Quindi no, le parole digitali non esistono, tantomeno le “parole Ostili” digitali, per citare un evento al quale sto per partecipare. Non esiste un odio in Rete o un odio della Rete come fenomeno a sé stante, indipendente e autogenerato dall’ecosistema digitale. Esiste l’odio, il rancore, la violenza, il sessismo, il razzismo, l’ignoranza e il Web, le piattaforme social non sono altro che tecnologie abilitanti all’espressione in forme e modalità diverse e più potenti, di qualcosa che pre-esiste.
Le battaglie contro l’odio in Rete, peggio i paventati provvedimenti di legge sono iniziative al minimo inutili, al massimo strumentali a volontà liberticide e censorie. L’unica cosa di cui non si parla mai in questo fiorire di iniziative contro la violenza digitale è che manca è la consapevolezza. Non si è consapevoli della “forza” dello strumento, dei danni che può provocare, di come dovrebbe essere una convivenza civile digitale. Manca questa consapevolezza a qualsiasi livello. Manca alla persona che trova facile insultare quel personaggio famoso o avversario politico. Manca alla ragazza che si riprende mentre fa l’amore e poi condivide il video “fra pochi amici”, manca all’adolescente che “bullizza” la sua compagna di scuola non particolarmente attraente, manca a chiunque non consideri il Web come parte del proprio contesto sociale.
Per rimediare a questo non bastano certo manifesti per le buone pratiche, raccolte di firme o appelli ma serve insegnare educazione digitale, servono operazioni culturali ampie che contribuiscano a costruire consapevolezza ed educazione allo strumento. Così come s’impara e s’insegna a comportarsi in diverse situazioni sociali, così si deve imparare e insegnare a comportarsi e a gestirsi sui social e sul web.
Discorso complesso, lo ammetto, reso ancor più difficile se si tiene conto di quel dato che parla di quasi il 70% di italiani analfabeti funzionali, ovvero al di sotto del livello minimo di comprensione nella lettura o nell’ascolto di un testo di media difficoltà.
A questo poi dobbiamo aggiungere la mancanza di consapevolezza o la dolosa responsabilità di quanti dovrebbero invece essere i primi a “dare l’esempio”. Parliamo dei componenti di quella che una volta era definita l’élite culturale. Così abbiamo politici e giornalisti che sono i primi ad abbassare il livello dello scambio ed alzare il tono dello scontro sul digitale. Gli insegnanti (non tutti certo) non in grado di comprendere loro per primi il cambiamento e quindi incapaci di preparare i giovani.

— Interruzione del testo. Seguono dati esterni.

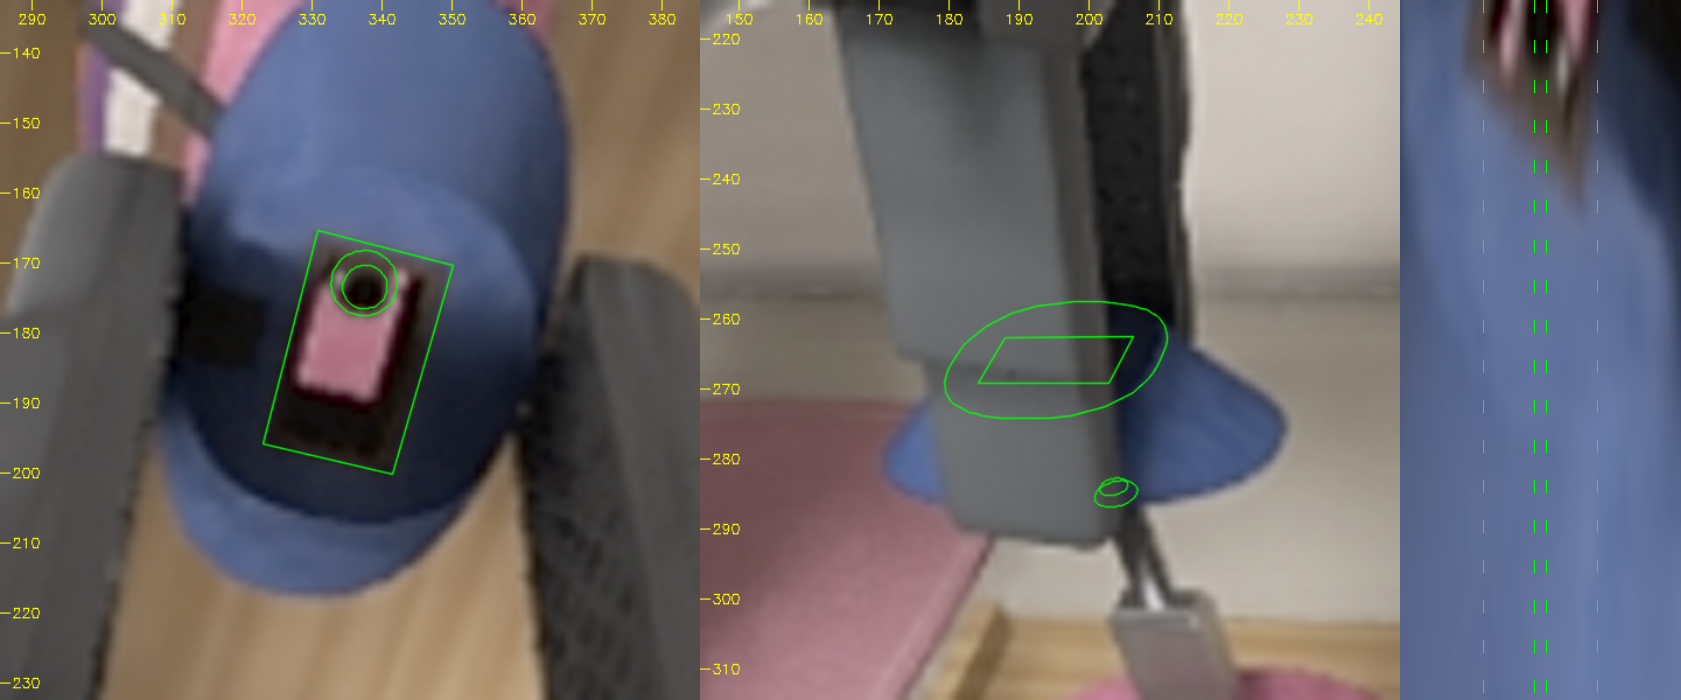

Su tutto un sistema dell’informazione che, schiavo del modello di business, digerisce notizie a ciclo continuo, senza verificarne l’autenticità ma col solo scopo di “fare traffico”, nutrendo così quel fenomeno delle fake news di cui tanto si parla ma che certo non è stato inventato dal digitale ma da questo viene amplificato e potenziato anche e soprattutto perché c’è chi, in maniera assolutamente cosciente e organizzata oppure per inconsapevolezza, attiva dinamiche precise di diffusione e amplificazione di notizie false o tendenziose.

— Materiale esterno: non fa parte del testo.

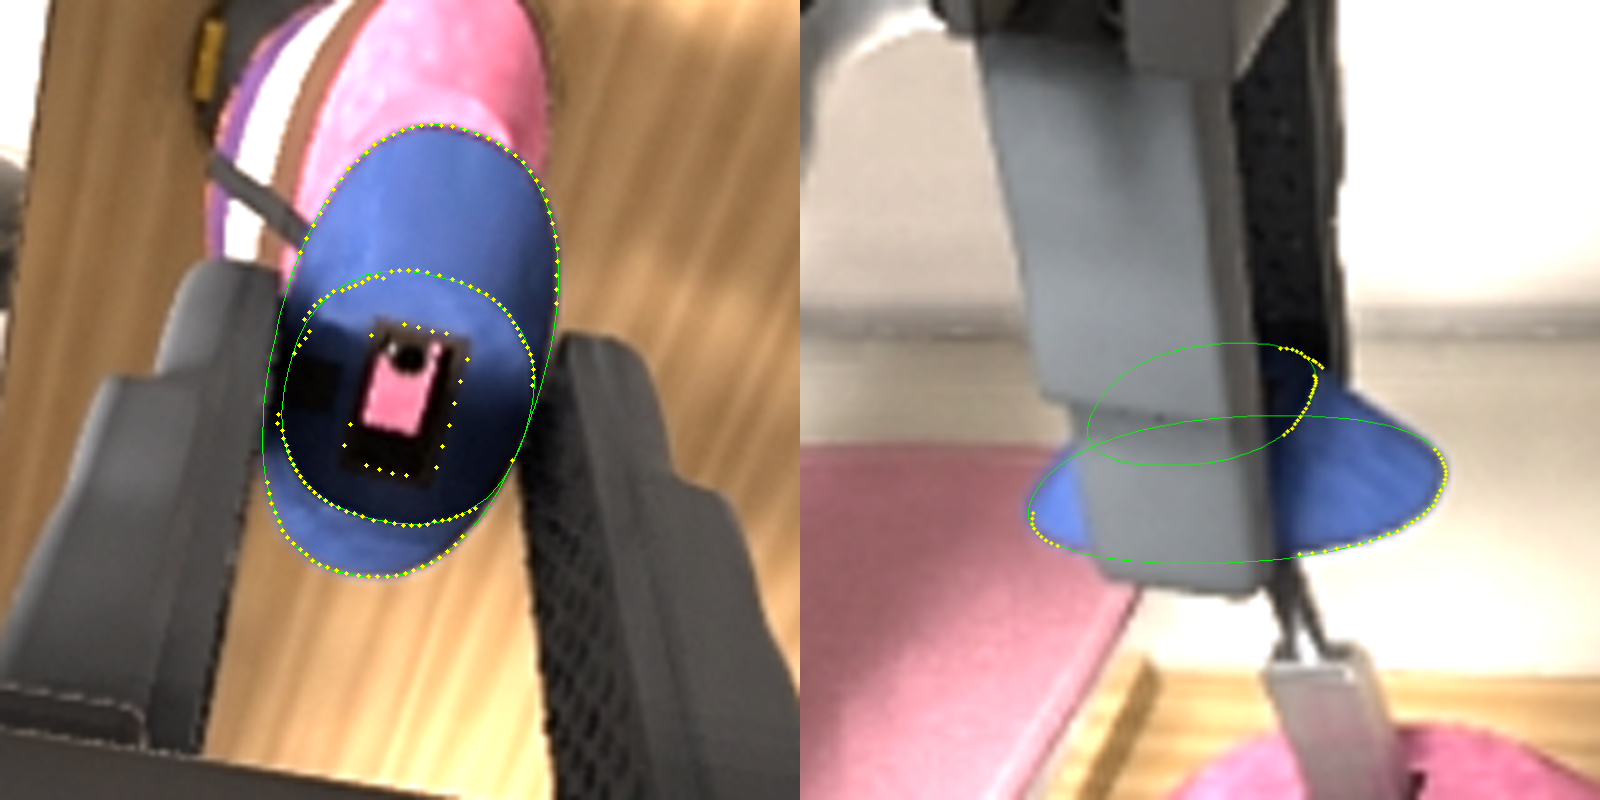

Il digitale, i social network, hanno peculiarità tecniche e dinamiche proprie che incidono e influenzano i comportamenti delle persone ma, alla fine della storia, il web altro non è se non lo specchio della nostra società, se volete uno specchio convesso, che ingrandisce e deforma ma pur sempre uno specchio. Non ha alcun senso coprirlo o provare a modificarne la forma, ciò che riflette non cambierà. E’ necessario intervenire a monte, iniziare ad accettare che la patologia sia sociale e non digitale. Il resto sono solo chiacchiere.